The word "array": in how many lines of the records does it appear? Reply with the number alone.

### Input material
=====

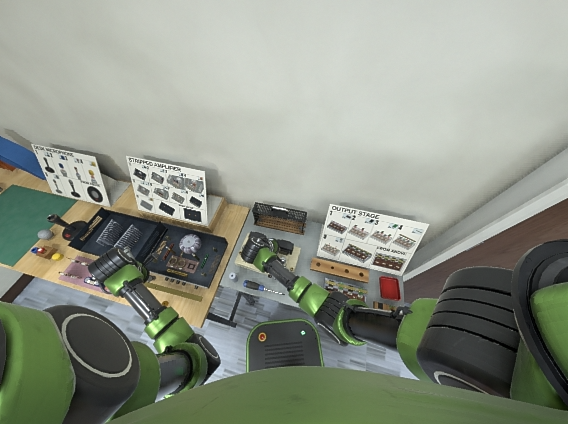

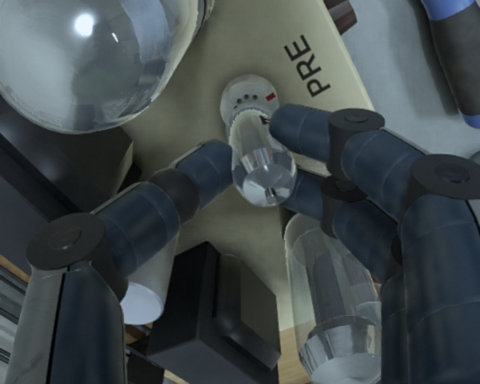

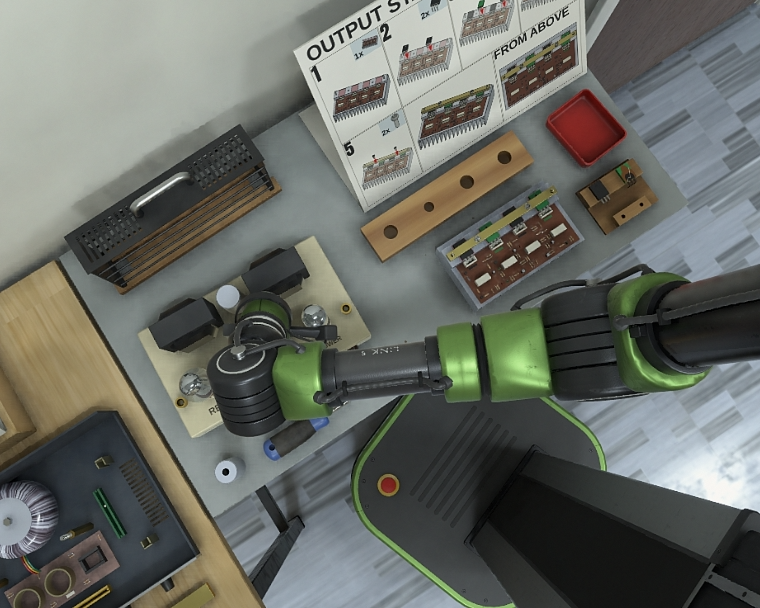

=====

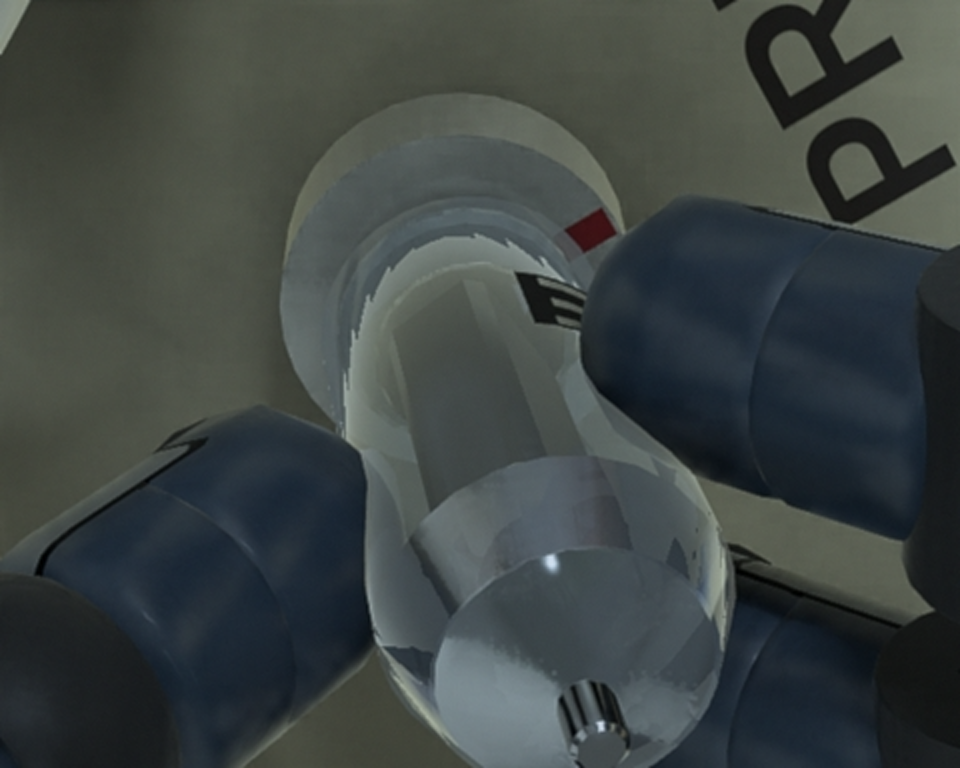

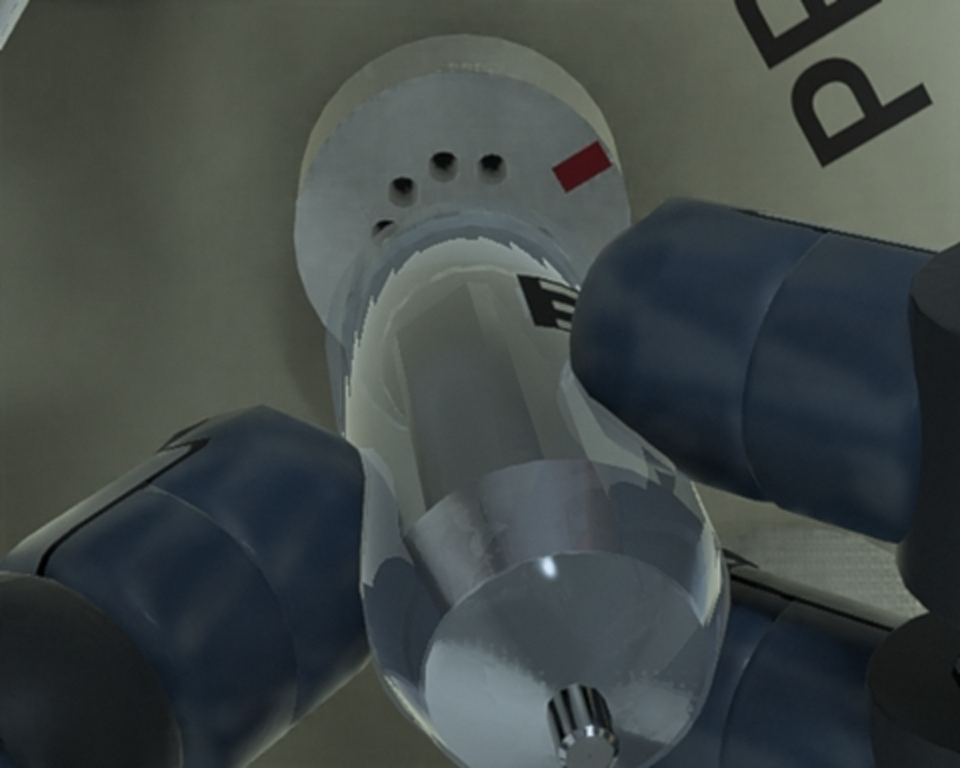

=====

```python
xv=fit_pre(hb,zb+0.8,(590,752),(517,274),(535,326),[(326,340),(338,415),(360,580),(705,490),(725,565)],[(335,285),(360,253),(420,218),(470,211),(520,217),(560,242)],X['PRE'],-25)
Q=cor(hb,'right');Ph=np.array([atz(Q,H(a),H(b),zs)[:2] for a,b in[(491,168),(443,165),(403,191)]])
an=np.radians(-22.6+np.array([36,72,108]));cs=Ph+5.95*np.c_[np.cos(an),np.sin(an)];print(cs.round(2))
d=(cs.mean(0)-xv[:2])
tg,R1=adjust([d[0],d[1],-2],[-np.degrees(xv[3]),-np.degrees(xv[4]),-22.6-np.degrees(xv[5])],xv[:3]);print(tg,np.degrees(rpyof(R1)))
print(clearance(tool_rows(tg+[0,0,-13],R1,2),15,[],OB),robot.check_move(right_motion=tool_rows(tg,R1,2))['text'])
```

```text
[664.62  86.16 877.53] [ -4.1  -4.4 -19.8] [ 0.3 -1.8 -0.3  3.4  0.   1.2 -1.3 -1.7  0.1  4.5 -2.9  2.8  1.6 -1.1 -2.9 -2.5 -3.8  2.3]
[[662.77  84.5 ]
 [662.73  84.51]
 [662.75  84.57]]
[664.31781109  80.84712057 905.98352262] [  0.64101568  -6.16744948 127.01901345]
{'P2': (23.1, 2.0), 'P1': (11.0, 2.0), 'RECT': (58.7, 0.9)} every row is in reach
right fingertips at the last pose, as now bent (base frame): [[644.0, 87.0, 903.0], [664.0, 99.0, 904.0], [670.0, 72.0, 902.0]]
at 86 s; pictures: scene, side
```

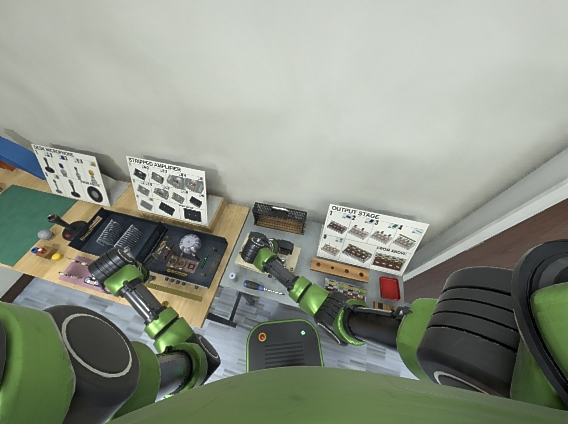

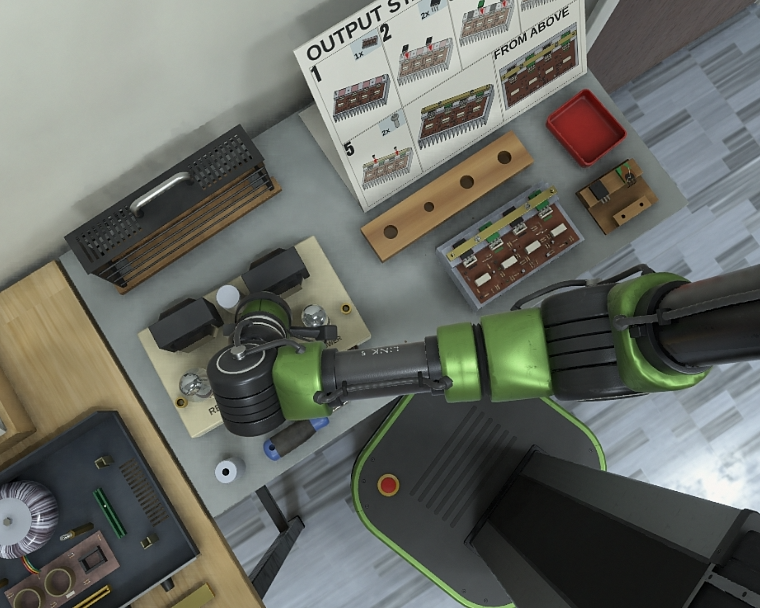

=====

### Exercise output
2